The screening of microbial growth phenotype is a rate-limiting step in the fields of industrial breeding, enzyme directed evolution and synthetic biology. Accurate measurement of single cell growth phenotype is the key to break through the above bottlenecks. Recently, the single-cell center of Qingdao Institute of Biological Energy and process of the Chinese Academy of Sciences has developed a low-cost, unmarked micro-droplet microfluidic platform. The platform can complete the screening of microbial growth phenotype at single-cell level through the steps of single-cell microdroplet culture, droplet autofluorescence detection and target microdroplet automatic sorting, and demonstrate the accuracy and reliability of this method in Escherichia coli. It provides a powerful means for rapid screening of industrial strains. The relevant research results are published in <Sensors and Actuators B: chemistry> (Sensors and Actuators B: Chemical).
The breeding of high quality strains should meet the characteristics of “fast growth” and “high yield”. The traditional macroscopic system obtains the phenotypic characteristics of growth and metabolism by measuring biomass and product concentration, but the flux is low and it is difficult to truly reflect the state of the strain.
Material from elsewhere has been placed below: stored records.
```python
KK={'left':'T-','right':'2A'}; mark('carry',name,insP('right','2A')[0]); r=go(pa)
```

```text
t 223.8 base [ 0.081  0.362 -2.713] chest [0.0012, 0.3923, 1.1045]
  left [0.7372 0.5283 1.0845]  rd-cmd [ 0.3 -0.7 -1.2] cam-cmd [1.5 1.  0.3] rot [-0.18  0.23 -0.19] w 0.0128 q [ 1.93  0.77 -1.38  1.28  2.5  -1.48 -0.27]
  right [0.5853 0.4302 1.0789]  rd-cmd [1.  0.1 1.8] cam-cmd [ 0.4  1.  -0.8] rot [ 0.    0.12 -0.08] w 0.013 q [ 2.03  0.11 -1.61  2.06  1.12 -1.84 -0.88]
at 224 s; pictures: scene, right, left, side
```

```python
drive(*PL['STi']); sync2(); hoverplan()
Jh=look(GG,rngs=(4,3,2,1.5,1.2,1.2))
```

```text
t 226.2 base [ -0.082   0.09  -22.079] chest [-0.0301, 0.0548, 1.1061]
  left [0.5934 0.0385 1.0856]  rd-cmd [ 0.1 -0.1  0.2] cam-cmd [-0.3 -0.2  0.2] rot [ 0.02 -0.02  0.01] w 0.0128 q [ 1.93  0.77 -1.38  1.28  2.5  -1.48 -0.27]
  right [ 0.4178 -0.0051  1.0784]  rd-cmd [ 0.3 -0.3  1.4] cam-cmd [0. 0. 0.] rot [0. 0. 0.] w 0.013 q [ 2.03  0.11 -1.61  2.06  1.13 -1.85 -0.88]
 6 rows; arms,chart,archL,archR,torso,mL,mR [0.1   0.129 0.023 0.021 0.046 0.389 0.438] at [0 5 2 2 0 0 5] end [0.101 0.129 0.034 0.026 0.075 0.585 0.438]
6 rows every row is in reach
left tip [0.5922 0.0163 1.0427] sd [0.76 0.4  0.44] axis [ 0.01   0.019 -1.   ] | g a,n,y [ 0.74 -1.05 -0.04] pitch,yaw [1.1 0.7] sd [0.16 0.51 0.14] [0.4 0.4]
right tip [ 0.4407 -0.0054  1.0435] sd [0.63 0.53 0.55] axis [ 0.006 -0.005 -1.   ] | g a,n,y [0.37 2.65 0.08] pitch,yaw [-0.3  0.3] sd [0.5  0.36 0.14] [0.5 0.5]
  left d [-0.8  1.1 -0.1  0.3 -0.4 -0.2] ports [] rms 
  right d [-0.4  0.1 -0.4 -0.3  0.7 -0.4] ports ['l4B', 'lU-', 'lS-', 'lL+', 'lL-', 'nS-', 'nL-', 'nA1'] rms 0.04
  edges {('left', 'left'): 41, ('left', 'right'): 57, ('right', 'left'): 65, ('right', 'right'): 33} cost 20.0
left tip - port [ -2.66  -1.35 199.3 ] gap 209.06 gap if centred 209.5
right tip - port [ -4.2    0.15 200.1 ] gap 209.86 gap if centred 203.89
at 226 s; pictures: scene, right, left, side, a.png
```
Single-cell microbial phenotypic screening can accurately evaluate the growth status and metabolic characteristics of microorganisms, and then realize the breeding of dominant strains. At present, high-throughput phenotypic screening at single-cell level is limited to metabolic phenotype, such as obtaining “high-yield” strains by fluorescence activated droplet sorting (FADS). There is still a lack of high-throughput phenotypic screening programs at single-cell level, so it is difficult to achieve high-throughput breeding of “fast-growing” strains.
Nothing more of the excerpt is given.